A l’appui de ses prétentions, la société Banque CIC Est fait valoir que les époux [J] sont chacun cautions solidaires de deux prêts consentis à la Sci [K], dont ils sont les deux associés.
En réponse à l’argumentation adverse, la Banque CIC Est rappelle la clause de déchéance du terme prévue au sein des contrats de prêt en présence d’un retard dans le paiement d’une échéance de plus de 30 jours, ce dont elle déduit que cette clause prévoit un délai raisonnable avant que la banque ne puisse prononcer la déchéance du terme. Elle conteste en toute hypothèse que s’applique au présent litige la législation sur les clauses abusives, soutenant que la Sci [K] a conclu les contrats de prêts litigieux à des fins professionnelles et en qualité de professionnelle. Elle s’oppose en toute hypothèse à la demande de restitution du prix de vente amiable de l’un des biens de la Sci [K], faisant valoir que cette demande ne repose sur aucun fondement juridique, les sommes ainsi réglées étant dues.
La Banque CIC Est conteste en outre toute responsabilité contractuelle, au titre notamment de la méconnaissance de son devoir de mise en garde, faisant valoir que ce devoir ne s’applique pas à l’égard des emprunteurs et cautions avertis. Elle ajoute que les prêts consentis à la Sci [K] étaient adaptés à sa situation financière, ce qui résulte notamment de la circonstance qu’il n’y a pas eu d’incident pendant les 15 premières années.

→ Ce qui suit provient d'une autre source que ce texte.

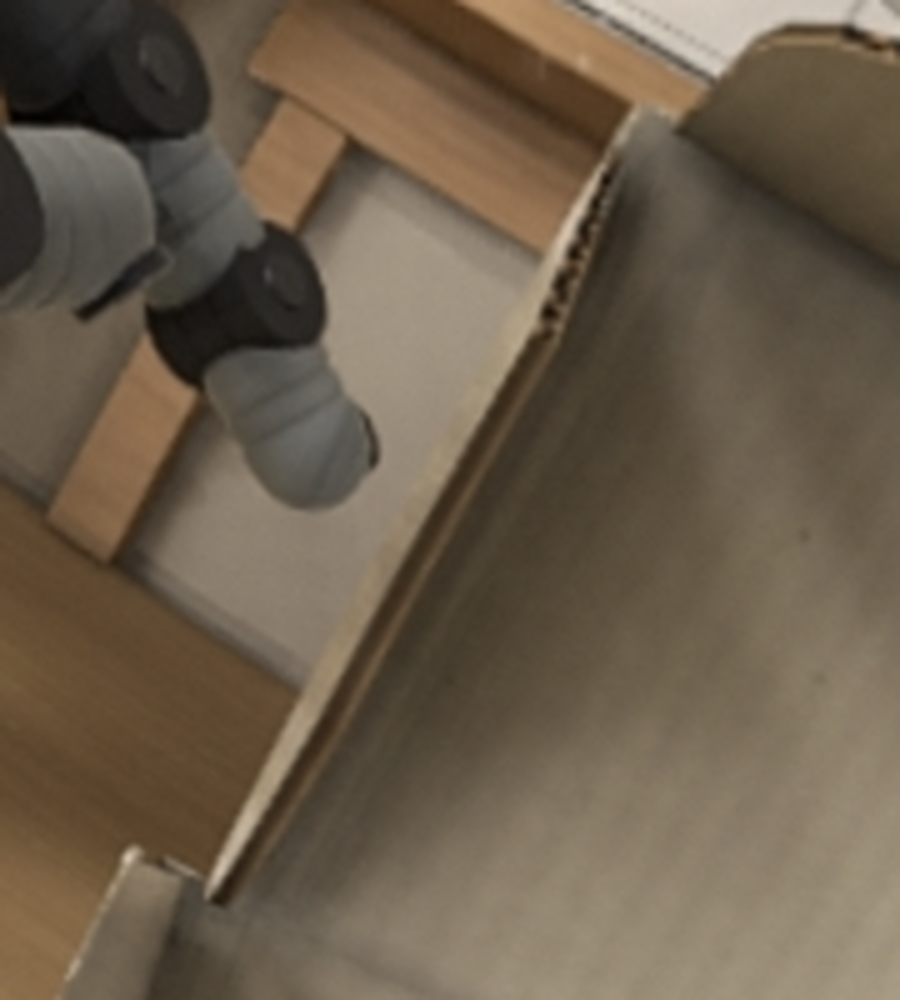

Enfin, elle relève en toute hypothèse que la Sci [K] ne justifie pas du préjudice qui résulterait de ce prétendu manquement.

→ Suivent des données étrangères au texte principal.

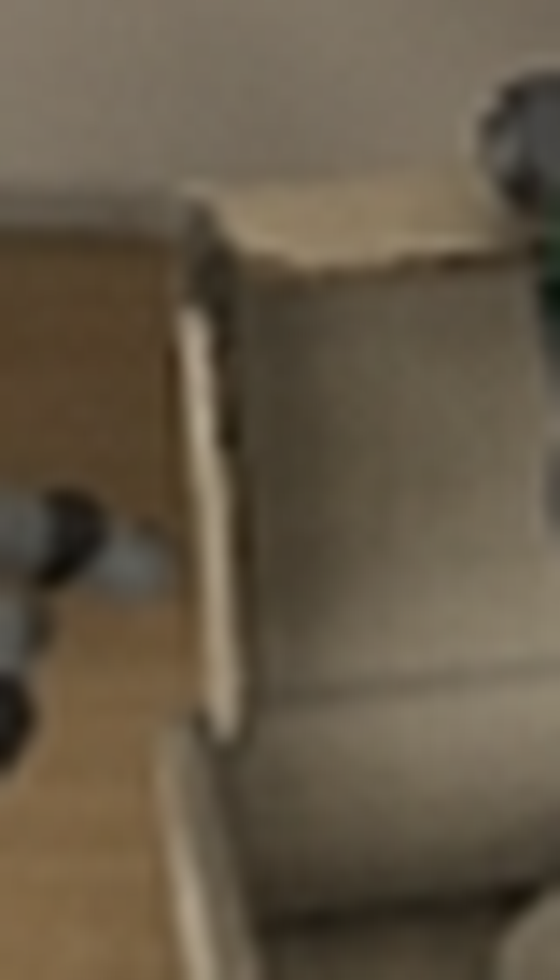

Enfin, la Banque CIC Est dénie le caractère prétendument disproportionné des engagements de caution, ainsi que cela est soulevé par les défendeurs au visa de l’article L.341-4 du code de la consommation dans sa version applicable au litige. Elle rappelle que doivent être pris en considération, non seulement les revenus des cautions, mais encore leur patrimoine, et fait valoir que les époux [J] disposent d’un patrimoine qui leur permettait de faire face à leurs engagements.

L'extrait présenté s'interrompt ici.